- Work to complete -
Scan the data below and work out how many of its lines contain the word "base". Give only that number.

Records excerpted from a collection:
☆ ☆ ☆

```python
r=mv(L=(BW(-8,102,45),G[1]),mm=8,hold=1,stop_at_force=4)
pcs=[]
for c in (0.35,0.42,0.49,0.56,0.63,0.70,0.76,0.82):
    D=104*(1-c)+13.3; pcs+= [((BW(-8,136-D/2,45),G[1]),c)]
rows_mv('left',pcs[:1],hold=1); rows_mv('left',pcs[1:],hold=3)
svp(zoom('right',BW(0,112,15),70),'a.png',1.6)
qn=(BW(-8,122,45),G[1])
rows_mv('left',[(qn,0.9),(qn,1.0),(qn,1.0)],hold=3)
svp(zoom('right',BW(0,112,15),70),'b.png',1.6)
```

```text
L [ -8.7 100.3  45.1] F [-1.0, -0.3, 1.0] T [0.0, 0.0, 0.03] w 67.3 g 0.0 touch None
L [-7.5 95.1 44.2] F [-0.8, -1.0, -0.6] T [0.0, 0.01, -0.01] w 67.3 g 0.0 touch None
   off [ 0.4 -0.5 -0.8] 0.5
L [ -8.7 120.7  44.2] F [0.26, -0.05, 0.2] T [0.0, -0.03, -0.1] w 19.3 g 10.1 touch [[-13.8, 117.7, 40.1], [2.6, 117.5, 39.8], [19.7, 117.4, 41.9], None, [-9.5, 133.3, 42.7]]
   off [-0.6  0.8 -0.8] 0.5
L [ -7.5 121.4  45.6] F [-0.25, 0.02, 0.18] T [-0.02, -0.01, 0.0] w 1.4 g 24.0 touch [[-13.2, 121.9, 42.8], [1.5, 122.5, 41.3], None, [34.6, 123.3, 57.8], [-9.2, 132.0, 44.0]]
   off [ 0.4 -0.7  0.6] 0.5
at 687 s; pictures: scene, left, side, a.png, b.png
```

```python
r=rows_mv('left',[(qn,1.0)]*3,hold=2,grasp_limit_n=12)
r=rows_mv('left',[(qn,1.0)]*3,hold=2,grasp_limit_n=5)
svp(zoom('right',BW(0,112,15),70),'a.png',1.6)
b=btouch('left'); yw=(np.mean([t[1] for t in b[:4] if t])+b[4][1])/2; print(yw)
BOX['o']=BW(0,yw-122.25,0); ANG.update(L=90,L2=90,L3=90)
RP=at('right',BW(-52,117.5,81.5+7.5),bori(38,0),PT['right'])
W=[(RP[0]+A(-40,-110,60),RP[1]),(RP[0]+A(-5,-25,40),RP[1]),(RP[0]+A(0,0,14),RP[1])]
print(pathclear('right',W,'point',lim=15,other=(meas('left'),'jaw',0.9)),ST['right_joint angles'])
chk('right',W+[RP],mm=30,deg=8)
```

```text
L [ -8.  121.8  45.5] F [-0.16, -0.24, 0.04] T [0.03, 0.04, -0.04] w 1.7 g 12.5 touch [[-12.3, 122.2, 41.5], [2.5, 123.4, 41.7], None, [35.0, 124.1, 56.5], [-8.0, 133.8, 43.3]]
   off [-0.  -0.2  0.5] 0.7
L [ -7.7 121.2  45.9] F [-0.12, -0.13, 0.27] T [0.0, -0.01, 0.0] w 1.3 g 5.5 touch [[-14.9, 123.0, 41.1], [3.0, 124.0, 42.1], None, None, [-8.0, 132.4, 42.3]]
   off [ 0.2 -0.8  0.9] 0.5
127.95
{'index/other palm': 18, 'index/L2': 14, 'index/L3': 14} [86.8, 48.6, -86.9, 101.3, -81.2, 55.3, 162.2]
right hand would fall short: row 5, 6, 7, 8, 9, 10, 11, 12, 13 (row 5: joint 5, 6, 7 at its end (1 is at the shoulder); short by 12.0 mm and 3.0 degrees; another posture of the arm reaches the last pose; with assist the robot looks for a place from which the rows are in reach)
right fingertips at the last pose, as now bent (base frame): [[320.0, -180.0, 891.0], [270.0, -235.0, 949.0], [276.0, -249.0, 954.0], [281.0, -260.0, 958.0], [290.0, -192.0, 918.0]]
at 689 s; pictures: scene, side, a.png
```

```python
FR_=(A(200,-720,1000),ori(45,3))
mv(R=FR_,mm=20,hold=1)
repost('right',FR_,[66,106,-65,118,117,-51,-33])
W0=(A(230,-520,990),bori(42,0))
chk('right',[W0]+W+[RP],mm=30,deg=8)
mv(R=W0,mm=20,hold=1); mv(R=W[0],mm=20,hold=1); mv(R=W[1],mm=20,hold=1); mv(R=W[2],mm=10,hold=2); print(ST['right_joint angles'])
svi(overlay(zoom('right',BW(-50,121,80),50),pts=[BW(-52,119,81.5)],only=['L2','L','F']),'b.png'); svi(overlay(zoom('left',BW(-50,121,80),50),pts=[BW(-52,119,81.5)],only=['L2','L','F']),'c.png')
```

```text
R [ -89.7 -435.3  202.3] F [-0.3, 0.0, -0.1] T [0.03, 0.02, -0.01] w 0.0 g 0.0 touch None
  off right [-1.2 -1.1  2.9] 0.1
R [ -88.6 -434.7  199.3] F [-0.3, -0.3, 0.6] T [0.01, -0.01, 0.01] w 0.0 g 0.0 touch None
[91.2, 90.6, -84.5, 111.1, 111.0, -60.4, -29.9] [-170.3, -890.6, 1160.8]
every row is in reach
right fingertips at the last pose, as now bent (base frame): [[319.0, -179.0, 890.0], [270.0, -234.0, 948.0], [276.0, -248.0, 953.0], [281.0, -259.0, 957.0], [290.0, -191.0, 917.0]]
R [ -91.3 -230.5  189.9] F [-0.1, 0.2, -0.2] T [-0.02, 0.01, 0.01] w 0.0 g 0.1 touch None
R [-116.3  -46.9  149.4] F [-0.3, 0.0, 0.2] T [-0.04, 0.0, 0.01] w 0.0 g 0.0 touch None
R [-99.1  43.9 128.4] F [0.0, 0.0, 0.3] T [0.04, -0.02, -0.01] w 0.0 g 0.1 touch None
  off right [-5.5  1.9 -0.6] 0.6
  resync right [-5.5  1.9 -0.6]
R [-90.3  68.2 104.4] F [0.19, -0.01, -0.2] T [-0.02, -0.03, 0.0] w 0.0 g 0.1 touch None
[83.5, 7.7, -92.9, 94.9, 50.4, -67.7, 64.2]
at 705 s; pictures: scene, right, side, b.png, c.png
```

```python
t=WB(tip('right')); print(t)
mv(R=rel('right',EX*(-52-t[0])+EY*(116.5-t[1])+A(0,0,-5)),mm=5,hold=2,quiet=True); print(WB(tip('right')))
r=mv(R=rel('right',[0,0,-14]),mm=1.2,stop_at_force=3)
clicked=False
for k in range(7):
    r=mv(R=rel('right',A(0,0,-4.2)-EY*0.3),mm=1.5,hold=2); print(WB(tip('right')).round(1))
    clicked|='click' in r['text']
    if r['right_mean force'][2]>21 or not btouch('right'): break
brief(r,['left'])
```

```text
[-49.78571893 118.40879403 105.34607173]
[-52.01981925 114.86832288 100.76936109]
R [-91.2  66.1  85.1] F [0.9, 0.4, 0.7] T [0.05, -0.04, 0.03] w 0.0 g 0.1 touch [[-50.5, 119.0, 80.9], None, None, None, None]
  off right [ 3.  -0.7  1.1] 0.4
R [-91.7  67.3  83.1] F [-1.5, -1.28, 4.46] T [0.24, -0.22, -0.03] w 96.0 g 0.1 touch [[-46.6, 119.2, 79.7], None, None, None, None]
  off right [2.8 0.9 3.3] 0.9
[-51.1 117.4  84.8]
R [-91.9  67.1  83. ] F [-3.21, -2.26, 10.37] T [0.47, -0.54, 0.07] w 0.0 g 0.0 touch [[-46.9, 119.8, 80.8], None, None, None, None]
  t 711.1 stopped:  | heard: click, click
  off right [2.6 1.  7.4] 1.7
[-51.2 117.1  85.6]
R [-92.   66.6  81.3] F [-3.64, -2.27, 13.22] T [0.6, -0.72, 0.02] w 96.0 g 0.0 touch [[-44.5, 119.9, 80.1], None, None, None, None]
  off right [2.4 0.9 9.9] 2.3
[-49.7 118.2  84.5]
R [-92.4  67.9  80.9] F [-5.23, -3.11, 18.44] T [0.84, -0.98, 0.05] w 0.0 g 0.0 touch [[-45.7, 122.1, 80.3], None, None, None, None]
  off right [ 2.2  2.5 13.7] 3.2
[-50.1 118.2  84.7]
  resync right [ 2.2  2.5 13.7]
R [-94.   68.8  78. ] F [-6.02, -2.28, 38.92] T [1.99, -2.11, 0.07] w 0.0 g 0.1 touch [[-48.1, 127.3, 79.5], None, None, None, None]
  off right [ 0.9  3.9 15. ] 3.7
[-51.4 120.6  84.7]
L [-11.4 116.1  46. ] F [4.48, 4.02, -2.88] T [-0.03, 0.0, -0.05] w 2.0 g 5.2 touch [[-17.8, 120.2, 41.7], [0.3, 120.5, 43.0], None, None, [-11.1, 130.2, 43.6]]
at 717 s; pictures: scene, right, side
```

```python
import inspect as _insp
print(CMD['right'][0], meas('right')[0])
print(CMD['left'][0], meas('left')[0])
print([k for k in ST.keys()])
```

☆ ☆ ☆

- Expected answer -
2